È ufficiale: l’Italia dice no agli Ogm

L’Italia dice no agli Ogm e lo fa finalmente con un atto chiaro e preciso. Seguendo quando previsto dalla direttiva europea promulgata lo scorso 11 marzo e che consente agli Stati di impedire all’interno dei propri confini le coltivazioni transgeniche, il ministro delle Politiche agricole Maurizio Martina, di concerto con il ministro dell’Ambiente Gian Luca Galletti e il ministro della salute Beatrice Lorenzin, ha inviato alla Commissione europea «le richieste di esclusione di tutto il territorio italiano dalla coltivazione di tutti gli Ogm autorizzati a livello Europeo». riso_ogm_016.jpg

Le buone notizie non finiscono qui.
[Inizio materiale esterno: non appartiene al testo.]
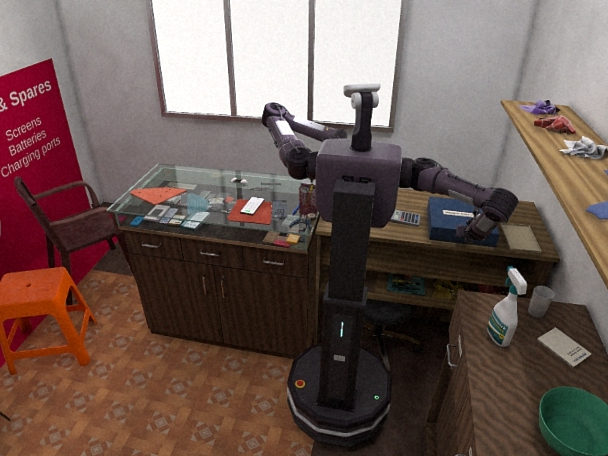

Il nostro paese è infatti in buona compagnia: cresce il numero degli Stati che hanno esercitato la facoltà prevista dalla direttiva 2015/412 e quindi notificato alla Commissione la volontà di “vietare al proprio interno la coltivazione degli organismi geneticamente modificati”. Per 10 paesi la Commissione ha già notificato la richiesta di bando: Austria, Croazia, Francia, Grecia, Ungheria, Lettonia, Lituania, Olanda, Polonia e Cipro. Altri 5 hanno appena inviato la domanda: insieme all’Italia c’è la Germania, la Danimarca, la Slovenia e la Bulgaria. Anche Scozia, Galles, Irlanda del Nord e Vallonia hanno richiesto l’esclusione delle coltivazioni transgeniche dai loro confini. E il numero degli Stati che non vogliono Ogm in casa può crescere in queste ore: c’è tempo fino al 3 ottobre per notificare questa volontà alla Commissione. In seguito rimane aperta l’opportunità di vietarne la coltivazione avvalorando motivazioni specifiche come ad esempio legate alla gestione del territorio e del paesaggio.

«Forse, dopo tanto penare, cautela e buon senso stanno prevalendo. Dire no alle produzioni agricole Gm significa, in Europa, tutelare economie basate sulla distintività dei prodotti, sulla loro storia e sulle culture che hanno determinato; significa anche non mettere a rischio un patrimonio di biodiversità già sufficientemente devastato e cercare di proteggere l’ambiente incentivando pratiche agricole sostenibili e provatamente salubri per i consumatori.   – sottolinea Cinzia Scaffidi, vicepresidente di Slow Food Italia – Speriamo che si moltiplichino i piccoli grandi passi come questo, che guardano agli interessi collettivi e alla realizzazione di produzioni alimentari sostenibili sotto ogni punto di vista».